White’s results are exactly the same as what Tricon franchisees discovered when co-branding KFCs and Taco Bells. “When we started introducing Taco Bells into KFC in the multi-brand program,” says Gary Masterson, senior director of franchise development for KFC, “we referred to the early program as ‘lick and stick,’ where we just took a KFC and put a Taco Bell sign over the drive thru, changed the pylons from KFC to Taco Bell, and maybe a couple of minor changes to the decor elements, but nothing major. It was just an investment of maybe less than $50,000.
“The impact on sales was nowhere near as great as the current program,” says Masterson. “Today, if you want to build a Taco Bell in a KFC, you have to reskin it. You have to tear off the outside of the building and introduce the Series 6000 multibrand look, which is an equal mixture of Taco Bell and KFC. Those restaurants are performing at much higher levels of sales performance than the early ones.”
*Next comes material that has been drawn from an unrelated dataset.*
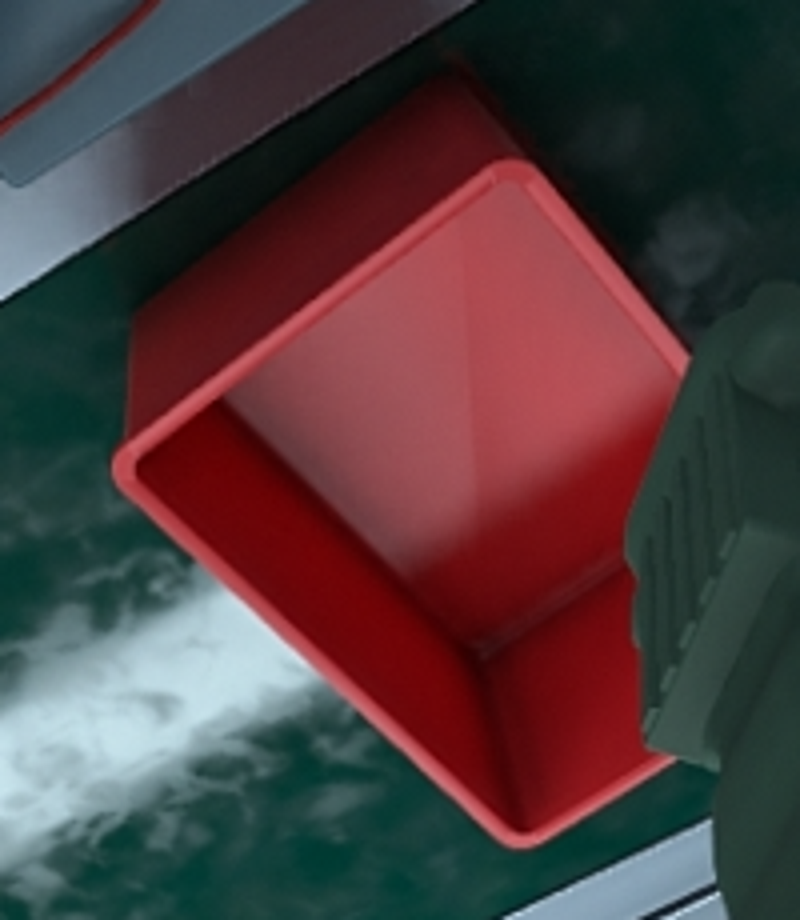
It would be nice if the story could end here, but co-branding isn’t just about real estate. There’s also the human angle. Combining two brands under one roof is more than simply putting up some appealing signage and attracting a lot more customers to your restaurant. Once those customers arrive, the folks behind the counter have to be able to service the increased demand.
The article then goes on to discuss the labor issues.
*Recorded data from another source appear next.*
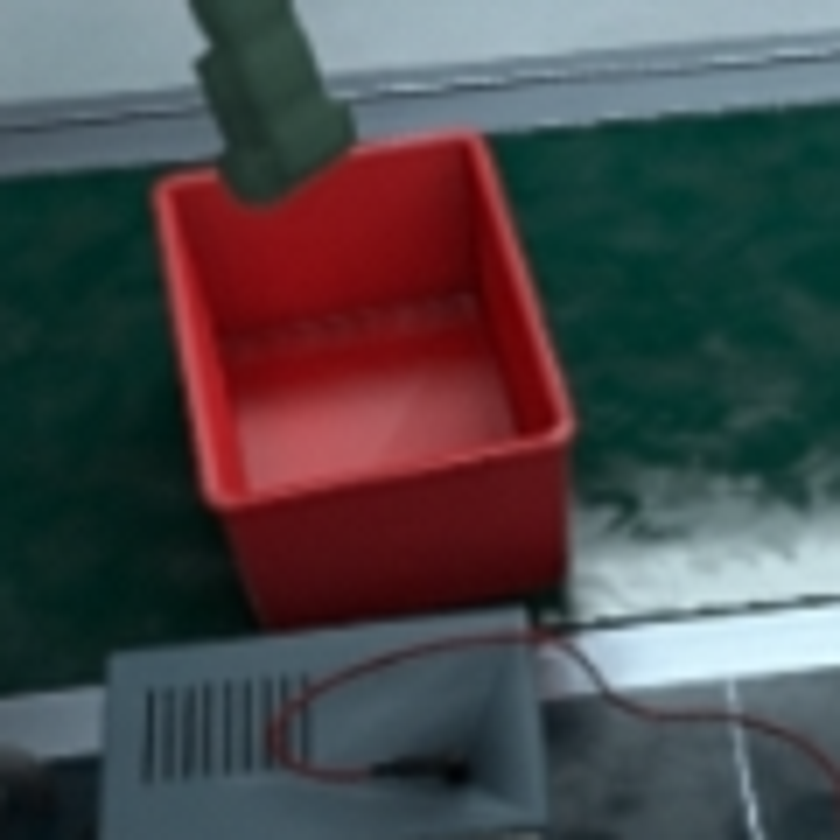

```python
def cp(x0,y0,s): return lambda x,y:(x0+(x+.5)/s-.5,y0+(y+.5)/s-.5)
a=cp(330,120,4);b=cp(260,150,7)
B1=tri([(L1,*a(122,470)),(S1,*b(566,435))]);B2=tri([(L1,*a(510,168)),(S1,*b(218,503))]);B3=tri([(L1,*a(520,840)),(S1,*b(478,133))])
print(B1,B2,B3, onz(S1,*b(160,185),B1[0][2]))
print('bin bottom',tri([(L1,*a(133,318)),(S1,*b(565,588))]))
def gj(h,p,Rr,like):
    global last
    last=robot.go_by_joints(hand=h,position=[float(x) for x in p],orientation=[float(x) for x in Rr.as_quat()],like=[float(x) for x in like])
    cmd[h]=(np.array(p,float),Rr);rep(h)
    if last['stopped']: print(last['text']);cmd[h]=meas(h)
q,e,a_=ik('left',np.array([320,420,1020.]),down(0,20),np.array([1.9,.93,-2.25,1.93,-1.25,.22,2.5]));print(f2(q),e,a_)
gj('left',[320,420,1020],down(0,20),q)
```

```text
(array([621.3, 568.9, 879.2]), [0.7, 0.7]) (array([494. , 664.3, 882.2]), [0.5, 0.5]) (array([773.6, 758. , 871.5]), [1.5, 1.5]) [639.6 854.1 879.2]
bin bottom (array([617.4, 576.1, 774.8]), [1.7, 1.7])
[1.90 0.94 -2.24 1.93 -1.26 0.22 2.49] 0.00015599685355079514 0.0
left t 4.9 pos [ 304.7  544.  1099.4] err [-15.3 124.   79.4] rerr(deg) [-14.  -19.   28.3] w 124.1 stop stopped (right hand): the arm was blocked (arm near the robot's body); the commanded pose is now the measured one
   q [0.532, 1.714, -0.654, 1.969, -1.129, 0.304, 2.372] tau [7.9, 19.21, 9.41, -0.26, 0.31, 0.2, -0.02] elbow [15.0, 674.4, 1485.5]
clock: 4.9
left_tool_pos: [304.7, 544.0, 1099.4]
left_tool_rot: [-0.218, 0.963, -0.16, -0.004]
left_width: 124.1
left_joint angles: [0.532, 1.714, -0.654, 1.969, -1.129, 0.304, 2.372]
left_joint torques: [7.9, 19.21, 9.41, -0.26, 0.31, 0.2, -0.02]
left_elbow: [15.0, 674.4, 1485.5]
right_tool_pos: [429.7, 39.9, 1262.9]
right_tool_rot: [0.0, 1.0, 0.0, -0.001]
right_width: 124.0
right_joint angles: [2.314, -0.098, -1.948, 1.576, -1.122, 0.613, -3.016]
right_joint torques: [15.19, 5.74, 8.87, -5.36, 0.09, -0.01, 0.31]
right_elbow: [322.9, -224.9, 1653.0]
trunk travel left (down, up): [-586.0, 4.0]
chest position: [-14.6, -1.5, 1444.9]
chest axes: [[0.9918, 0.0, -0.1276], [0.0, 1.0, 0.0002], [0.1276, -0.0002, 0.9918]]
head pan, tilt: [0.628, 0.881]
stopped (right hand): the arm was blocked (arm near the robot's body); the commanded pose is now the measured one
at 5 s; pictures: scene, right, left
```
For both Tricon and Yorkshire, operational simplification will not only make a difference from a management perspective, but also at the bottom line. “Intuitively, you would think that if your sales go up 50 percent, your labor percentage ought to really drop dramatically,” says Feltenstein. “But it doesn’t. That is a challenge for us and many others with whom I’ve spoken, to get the labor percentage to drop so you can flow through even more. The fact is you’re flowing through a lot of incremental profits because the sales are so much higher—but it could be even better if we find more efficient ways to manage it so as to take more labor dollars out of the store.”